Fokuskini – The Devil Wears Prada terus menghibur publik penggemar dengan liku-liku musiknya yang tidak terduga lewat singel baru, “For You.”
Makna kisah cinta yang terungkap melalui mata seseorang yang sangat setia kepada pasangannya yang tidak pernah bisa benar-benar membalas.
Suara keputusasaan yang bertemu dengan kesetiaan buta — lagu yang menyentuh hati dan sinematik untuk mereka yang patah hati.
“Ini adalah The Devil Wears Prada dalam bentuk yang paling ekspansif, dan langkah yang berani menuju evolusi berikutnya dari suara kami. Kami tidak hanya mendorong batasan — kami mendefinisikannya kembali.”
Dalam pesan video baru-baru ini, vokalis The Devil Wears Prada yaitu Mike Hranica menyatakan tentang kemajuan sesi penulisan lagu untuk album lanjutan band tersebut setelah album “Color Decay” yang dirilis tahun 2022
“Kami di Toronto sedang bekerja, seperti biasa. Kami hanya ingin memberikan sedikit kabar terbaru kepada semua penggemar dan pendengar kami,” sambungnya.

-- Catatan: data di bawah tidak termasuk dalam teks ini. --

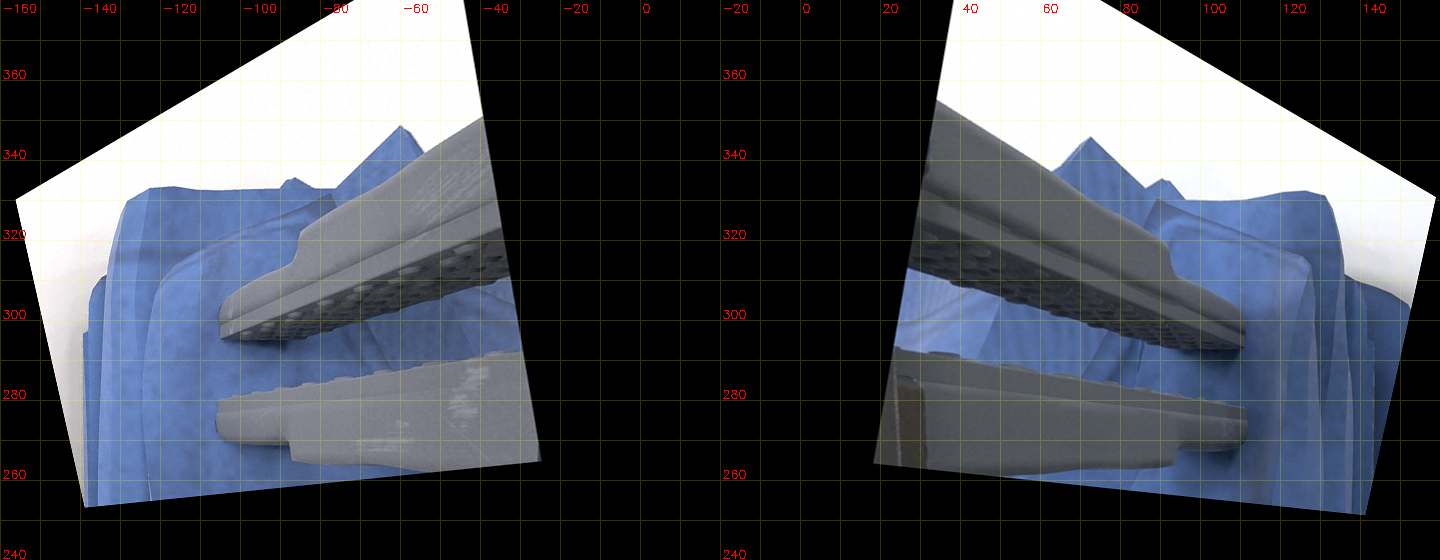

Gitaris dan vokalis The Devil Wears Prada, Jeremy DePoyster menambahkan keterangan, “Pada dasarnya, selama dua atau tiga tahun terakhir, kami menghabiskan seluruh waktu tidak dalam perjalanan, hanya menyewa studio dan rumah sewa dan sebagainya, menulis begitu banyak musik, hanya mengerjakan apa yang akan datang setelah Color Decay.”
“Itu adalah momen yang sangat besar bagi kami, dan benar-benar menemukan suara kami pada jenis lagu yang ingin ditulis dan cerita yang ingin disampaikan,” tambahnya.
“Saya rasa, kita masih punya banyak hal buruk di kepala kita untuk dikatakan ke dunia,” lanjutnya.
“Bahkan lagu seperti ‘For You’, itu lagu cinta, tapi lagu cinta yang sangat menyedihkan,” jelas Mike.
Ia menambahkan, “Jon (kibordis Jonathan Gering) selalu mengatakan — yah, kita semua, aku rasa, membilang bahwa kita tidak bisa menulis lagu yang menyenangkan. Namun, saya juga berpikir bahwa kami telah menciptakan begitu banyak lagu.”
“Saya pikir, dulu ketika membuat album-album awai, kami pada dasarnya menulis sekitar 12 lagu dan bersepakat, ‘Baiklah, ini (hasil karya) kami.’ Dan sekarang kami, seperti punya lusinan dan lusinan. Sekarang sudah berbeda.”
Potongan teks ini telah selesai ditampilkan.